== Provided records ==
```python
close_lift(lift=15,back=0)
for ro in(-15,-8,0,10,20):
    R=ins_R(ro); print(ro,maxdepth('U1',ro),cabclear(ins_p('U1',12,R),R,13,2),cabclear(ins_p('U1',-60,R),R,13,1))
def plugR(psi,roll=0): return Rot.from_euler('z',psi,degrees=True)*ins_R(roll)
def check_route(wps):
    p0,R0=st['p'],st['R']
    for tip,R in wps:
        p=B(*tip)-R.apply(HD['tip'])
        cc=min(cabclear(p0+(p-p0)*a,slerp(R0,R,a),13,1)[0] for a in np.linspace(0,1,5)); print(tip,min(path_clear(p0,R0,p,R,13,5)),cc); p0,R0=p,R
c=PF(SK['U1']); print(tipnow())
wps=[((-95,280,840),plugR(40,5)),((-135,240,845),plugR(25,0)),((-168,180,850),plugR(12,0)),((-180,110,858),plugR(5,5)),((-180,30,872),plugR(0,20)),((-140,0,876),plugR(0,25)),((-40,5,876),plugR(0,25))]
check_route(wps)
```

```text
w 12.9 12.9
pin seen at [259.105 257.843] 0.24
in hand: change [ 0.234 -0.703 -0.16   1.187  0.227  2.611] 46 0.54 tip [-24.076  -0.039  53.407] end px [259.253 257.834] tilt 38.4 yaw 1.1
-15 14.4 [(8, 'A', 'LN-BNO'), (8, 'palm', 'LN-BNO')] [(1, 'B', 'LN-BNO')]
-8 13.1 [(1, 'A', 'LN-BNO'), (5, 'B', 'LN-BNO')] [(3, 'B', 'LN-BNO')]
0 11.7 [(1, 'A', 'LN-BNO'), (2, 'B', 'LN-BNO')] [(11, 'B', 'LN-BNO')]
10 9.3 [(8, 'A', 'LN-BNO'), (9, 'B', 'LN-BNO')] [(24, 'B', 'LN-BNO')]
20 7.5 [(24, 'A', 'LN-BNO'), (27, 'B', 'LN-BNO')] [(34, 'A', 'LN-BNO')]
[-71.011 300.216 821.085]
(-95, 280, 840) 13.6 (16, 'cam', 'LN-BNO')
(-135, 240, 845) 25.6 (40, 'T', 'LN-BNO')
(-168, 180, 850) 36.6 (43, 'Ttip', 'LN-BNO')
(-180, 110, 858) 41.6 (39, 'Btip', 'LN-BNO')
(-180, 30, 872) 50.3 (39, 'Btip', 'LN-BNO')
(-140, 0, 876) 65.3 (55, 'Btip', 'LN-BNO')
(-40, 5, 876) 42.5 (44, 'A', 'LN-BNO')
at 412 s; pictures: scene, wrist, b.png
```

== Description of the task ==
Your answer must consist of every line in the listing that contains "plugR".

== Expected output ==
def plugR(psi,roll=0): return Rot.from_euler('z',psi,degrees=True)*ins_R(roll)
wps=[((-95,280,840),plugR(40,5)),((-135,240,845),plugR(25,0)),((-168,180,850),plugR(12,0)),((-180,110,858),plugR(5,5)),((-180,30,872),plugR(0,20)),((-140,0,876),plugR(0,25)),((-40,5,876),plugR(0,25))]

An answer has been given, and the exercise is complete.